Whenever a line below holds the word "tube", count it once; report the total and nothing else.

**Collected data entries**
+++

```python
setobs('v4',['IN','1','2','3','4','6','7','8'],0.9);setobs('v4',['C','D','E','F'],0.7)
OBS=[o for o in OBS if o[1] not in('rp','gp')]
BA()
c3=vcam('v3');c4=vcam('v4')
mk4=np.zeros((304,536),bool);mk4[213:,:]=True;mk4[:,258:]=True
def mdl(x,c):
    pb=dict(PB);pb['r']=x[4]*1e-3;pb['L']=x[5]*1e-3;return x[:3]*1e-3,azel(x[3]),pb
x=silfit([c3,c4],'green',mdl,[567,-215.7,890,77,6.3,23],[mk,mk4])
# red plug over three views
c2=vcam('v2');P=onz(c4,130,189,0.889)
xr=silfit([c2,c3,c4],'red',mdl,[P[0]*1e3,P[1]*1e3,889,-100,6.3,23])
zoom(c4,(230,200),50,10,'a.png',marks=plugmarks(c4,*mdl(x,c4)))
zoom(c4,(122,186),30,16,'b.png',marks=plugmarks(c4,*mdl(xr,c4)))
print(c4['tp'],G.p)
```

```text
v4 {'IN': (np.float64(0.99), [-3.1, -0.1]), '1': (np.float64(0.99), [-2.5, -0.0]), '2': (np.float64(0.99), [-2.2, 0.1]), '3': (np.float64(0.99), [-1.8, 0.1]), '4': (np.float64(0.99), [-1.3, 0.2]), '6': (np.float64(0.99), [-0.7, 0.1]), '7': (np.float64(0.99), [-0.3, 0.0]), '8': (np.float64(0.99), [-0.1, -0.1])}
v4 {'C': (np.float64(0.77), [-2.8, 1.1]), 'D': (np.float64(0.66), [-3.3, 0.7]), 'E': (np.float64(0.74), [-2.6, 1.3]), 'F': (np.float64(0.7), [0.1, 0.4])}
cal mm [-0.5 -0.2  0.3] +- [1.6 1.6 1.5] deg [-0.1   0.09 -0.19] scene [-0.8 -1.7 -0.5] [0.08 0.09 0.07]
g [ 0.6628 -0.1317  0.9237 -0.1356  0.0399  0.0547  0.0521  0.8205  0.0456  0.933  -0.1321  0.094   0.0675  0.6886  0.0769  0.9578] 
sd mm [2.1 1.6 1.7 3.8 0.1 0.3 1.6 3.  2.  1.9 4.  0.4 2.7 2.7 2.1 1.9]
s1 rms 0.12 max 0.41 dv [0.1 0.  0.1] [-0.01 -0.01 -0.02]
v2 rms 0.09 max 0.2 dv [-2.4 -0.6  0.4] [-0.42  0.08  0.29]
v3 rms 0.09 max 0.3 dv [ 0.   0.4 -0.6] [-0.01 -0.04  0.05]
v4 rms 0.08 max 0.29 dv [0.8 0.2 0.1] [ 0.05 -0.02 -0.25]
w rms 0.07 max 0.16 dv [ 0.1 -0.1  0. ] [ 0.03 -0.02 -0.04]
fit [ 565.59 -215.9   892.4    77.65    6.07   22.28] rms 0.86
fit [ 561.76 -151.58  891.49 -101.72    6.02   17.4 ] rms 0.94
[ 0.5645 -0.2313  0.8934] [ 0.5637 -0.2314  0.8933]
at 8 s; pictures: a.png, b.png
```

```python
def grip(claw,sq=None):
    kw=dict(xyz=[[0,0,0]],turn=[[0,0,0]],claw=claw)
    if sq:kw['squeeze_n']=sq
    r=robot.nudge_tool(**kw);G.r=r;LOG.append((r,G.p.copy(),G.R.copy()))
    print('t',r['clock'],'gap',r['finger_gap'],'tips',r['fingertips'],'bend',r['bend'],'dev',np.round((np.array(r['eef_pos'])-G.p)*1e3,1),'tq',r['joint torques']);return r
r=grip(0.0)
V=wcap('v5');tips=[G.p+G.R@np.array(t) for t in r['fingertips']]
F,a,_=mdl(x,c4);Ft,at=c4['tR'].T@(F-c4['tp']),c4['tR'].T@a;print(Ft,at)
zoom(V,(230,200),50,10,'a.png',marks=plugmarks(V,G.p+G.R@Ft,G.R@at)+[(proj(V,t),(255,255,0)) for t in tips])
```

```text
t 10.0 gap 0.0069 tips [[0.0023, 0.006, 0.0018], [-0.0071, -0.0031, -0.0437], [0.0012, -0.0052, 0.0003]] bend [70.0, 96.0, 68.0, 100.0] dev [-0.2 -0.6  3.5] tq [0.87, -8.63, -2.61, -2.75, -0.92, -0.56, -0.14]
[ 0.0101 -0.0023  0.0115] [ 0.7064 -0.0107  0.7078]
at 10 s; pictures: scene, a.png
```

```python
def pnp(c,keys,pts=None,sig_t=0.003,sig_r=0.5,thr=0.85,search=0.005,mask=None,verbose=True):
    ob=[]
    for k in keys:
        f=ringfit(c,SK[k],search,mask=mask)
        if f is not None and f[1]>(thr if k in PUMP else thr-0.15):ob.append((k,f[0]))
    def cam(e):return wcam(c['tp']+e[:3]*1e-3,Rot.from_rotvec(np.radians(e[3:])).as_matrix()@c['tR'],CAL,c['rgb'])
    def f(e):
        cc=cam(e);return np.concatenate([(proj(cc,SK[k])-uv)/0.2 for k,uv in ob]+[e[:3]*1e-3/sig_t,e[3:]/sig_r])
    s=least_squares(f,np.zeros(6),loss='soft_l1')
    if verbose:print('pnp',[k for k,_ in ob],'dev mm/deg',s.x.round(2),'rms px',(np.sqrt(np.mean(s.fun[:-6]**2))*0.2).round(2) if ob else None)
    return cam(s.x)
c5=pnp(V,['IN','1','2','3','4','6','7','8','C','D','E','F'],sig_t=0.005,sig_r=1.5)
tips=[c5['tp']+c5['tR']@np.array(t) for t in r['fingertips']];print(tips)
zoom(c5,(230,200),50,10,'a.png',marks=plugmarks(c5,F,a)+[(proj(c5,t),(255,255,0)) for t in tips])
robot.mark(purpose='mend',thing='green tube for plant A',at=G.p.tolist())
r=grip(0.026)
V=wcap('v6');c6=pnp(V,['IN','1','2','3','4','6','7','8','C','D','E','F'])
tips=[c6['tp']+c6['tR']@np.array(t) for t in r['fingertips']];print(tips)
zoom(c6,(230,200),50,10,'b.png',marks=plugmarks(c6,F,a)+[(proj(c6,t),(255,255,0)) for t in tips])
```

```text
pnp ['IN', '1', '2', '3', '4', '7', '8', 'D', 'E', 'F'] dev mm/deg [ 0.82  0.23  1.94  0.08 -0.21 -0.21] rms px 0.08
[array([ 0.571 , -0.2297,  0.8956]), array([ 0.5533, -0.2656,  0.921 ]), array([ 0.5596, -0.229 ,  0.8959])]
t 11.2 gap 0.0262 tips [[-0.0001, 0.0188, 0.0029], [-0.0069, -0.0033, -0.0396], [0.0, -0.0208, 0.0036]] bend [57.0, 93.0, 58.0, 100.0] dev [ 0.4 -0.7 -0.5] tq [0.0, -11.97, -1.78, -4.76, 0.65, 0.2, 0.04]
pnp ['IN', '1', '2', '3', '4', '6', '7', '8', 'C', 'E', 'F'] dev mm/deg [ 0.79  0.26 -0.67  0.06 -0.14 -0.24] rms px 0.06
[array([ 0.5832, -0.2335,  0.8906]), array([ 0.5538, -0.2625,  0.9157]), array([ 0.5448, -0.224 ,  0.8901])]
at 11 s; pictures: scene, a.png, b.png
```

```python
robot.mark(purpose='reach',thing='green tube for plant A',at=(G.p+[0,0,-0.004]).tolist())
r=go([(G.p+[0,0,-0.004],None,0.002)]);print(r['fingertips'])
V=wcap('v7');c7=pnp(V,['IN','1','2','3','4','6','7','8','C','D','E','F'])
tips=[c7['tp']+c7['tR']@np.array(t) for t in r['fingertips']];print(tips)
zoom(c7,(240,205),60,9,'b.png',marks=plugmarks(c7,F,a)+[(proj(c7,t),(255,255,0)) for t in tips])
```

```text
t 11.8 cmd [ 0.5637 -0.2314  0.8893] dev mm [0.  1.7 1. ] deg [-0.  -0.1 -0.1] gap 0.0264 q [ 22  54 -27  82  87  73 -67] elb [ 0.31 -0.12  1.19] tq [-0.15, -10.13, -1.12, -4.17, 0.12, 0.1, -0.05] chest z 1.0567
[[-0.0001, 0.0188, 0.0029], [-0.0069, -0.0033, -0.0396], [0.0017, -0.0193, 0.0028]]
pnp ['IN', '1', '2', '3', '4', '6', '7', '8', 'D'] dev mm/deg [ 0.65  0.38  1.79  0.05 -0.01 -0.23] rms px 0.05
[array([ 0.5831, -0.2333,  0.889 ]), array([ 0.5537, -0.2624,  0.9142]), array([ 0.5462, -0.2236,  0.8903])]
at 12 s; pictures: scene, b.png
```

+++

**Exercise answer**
2